En 2013, elle a été la seule patronne, même si Victoria Azarenka a tout tenté. L'élève de Sam Sumyk sera sa première rivale à Istanbul. Avec un bémol : la n°2 mondiale n'a pas gagné un match en deux tournois depuis sa finale de l'US Open, à la peine physiquement et déréglée au service. Elle devra serrer le jeu si elle veut tenir son rang. La gauchère tchèque Petra Kvitova, titrée en 2011, a donné des signes de retour en forme avec un titre à Tokyo et une demie à Pékin et sa confrontation dans le groupe rouge avec Williams devrait valoir le coup d’oeil. Un groupe contenant aussi Agnieszka Radwanska et Angelique Kerber.
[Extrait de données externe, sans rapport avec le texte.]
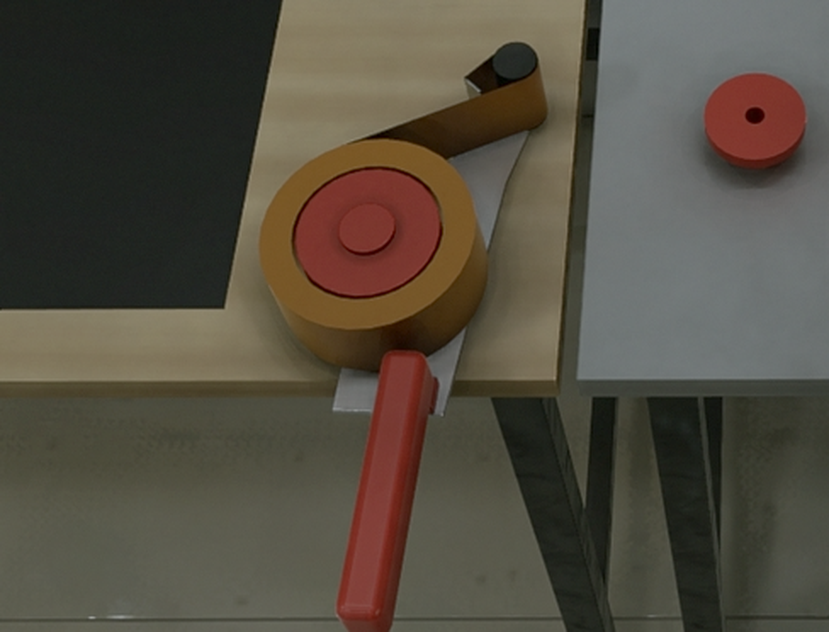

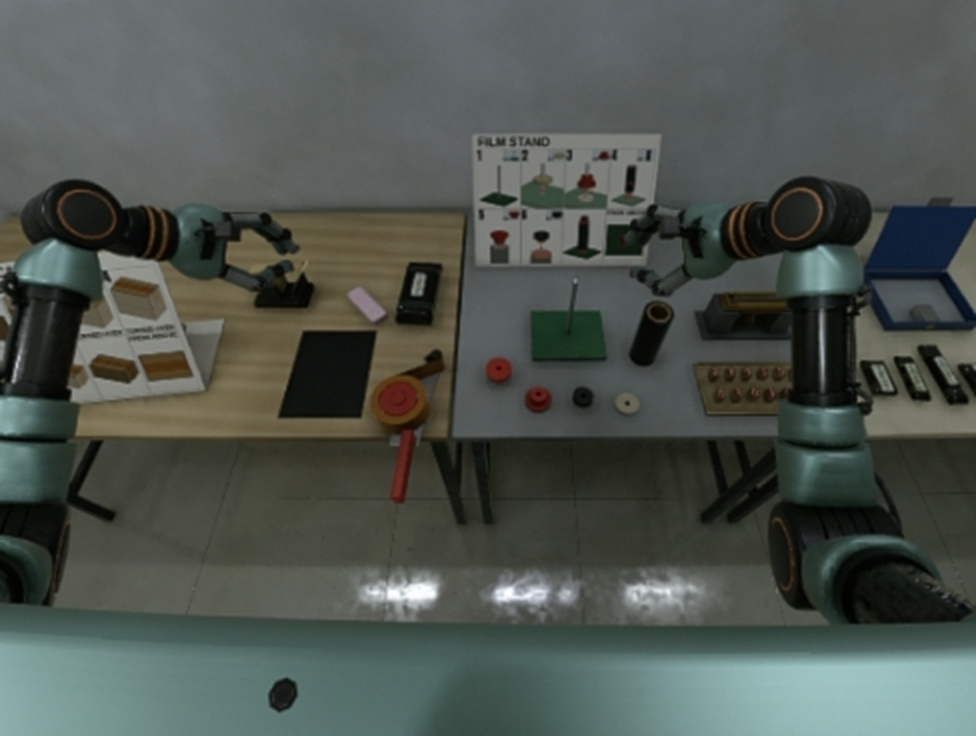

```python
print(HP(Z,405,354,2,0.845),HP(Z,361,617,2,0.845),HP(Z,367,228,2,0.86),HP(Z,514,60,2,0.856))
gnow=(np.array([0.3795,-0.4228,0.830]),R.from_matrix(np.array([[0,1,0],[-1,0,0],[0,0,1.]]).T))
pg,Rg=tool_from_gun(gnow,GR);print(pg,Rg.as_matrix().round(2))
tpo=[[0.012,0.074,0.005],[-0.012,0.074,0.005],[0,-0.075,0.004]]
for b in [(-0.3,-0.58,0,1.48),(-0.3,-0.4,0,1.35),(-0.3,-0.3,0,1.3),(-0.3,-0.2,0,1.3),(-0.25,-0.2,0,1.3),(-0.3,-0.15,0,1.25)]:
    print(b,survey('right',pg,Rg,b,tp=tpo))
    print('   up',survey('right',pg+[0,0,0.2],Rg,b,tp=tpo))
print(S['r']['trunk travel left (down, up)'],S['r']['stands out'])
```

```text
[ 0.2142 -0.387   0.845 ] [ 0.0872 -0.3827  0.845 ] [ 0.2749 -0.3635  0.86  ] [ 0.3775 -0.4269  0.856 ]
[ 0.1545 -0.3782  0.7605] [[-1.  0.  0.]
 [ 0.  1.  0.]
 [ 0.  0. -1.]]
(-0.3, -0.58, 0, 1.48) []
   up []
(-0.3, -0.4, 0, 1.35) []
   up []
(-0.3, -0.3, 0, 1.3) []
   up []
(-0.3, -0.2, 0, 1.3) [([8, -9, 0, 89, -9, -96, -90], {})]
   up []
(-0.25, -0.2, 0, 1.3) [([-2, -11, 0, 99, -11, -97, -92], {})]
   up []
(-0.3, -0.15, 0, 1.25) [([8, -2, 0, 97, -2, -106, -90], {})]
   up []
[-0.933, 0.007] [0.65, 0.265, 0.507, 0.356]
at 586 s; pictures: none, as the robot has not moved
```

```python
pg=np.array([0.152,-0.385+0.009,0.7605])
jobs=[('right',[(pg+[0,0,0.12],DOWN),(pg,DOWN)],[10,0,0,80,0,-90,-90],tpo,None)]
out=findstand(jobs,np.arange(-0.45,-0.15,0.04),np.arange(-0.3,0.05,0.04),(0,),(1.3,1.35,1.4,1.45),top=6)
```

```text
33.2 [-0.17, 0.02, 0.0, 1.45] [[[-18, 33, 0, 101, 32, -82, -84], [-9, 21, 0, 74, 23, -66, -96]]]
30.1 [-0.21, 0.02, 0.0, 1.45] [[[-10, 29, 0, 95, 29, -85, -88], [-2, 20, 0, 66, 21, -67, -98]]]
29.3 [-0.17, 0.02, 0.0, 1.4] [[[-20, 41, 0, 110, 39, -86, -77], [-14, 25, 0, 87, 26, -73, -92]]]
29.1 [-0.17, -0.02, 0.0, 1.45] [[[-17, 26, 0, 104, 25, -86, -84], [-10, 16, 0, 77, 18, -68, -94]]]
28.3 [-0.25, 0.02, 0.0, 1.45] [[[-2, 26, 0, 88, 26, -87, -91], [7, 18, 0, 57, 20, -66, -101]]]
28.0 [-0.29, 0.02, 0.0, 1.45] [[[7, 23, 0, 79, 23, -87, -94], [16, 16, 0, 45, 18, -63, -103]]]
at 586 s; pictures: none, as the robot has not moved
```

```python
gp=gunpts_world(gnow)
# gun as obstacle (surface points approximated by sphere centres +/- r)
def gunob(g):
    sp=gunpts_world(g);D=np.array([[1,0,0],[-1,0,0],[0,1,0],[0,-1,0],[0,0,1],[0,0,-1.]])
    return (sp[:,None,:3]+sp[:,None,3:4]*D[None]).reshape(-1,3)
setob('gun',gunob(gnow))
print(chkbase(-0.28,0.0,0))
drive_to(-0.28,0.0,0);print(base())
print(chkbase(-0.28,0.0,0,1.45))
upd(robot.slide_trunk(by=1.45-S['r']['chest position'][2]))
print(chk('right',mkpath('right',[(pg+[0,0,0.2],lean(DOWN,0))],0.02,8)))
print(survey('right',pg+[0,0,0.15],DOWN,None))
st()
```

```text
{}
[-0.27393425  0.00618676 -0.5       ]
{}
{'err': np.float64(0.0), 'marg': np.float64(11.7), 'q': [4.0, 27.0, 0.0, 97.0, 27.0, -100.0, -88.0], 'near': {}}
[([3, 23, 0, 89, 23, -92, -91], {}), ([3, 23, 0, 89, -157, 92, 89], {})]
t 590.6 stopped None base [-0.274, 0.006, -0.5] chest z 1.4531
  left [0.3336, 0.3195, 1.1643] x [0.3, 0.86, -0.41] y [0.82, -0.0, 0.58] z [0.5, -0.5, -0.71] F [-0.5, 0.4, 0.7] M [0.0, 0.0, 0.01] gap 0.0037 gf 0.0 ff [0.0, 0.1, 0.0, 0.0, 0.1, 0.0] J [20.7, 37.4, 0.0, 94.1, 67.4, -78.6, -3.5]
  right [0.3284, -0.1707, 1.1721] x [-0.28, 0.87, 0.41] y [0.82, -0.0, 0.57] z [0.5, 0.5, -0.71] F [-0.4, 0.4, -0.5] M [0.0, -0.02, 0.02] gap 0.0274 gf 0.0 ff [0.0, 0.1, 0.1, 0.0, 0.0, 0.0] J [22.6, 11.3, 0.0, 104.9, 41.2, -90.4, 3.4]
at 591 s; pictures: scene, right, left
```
Azarenka en découdra avec Li Na, Jelena Jankovic et Sara Errani dans le groupe blanc a priori plus ouvert.

 

Concurrence cherche lueur d'espoir

 

Williams pourrait devenir la première joueuse depuis Justine Henin en 2007 à conserver son titre et décrocher son quatrième trophée au Masters, égalant Chris Evert mais encore loin du record de Martina Navratilova (8). Son palmarès n'a pas d'égal avec celui des rivales en Turquie, son expérience non plus et sa puissance ou sa confiance encore moins. Habituée à être la grandissime favorite, on n'imagine pas  qu'elle subisse un coup de pression. Mais même si elle ressemble à Superwoman, elle reste humaine, alors qui sait. Titrée à Pékin sans perdre un set, elle n'a tout de même pas rassuré la concurrence.

Azarenka, Li, Kvitova semblent avoir le plus d'armes pour la contester. La patte gauche de contreuse de Kerber pourrait créer la surprise, tout autant que la science du jeu de Radwanska mais ces deux-là sont tellement handicapées par leur manque de puissance... Et que dire de Sara Errani... Mais n'oublions pas un élément essentiel : la magie du sport. Un jour Virginie Razzano a battu Williams à Roland-Garros. Un jour Sabine Lisicki l'a fait tomber à Wimbledon. Un jour Sloane Stephens a battu une Williams diminuée en demies à Melbourne. Azarenka, deux fois cette saison, a eu le dernier mot. Voilà un tout petit peu d'espoir pour les rivales. Elles en sont réduites à ça.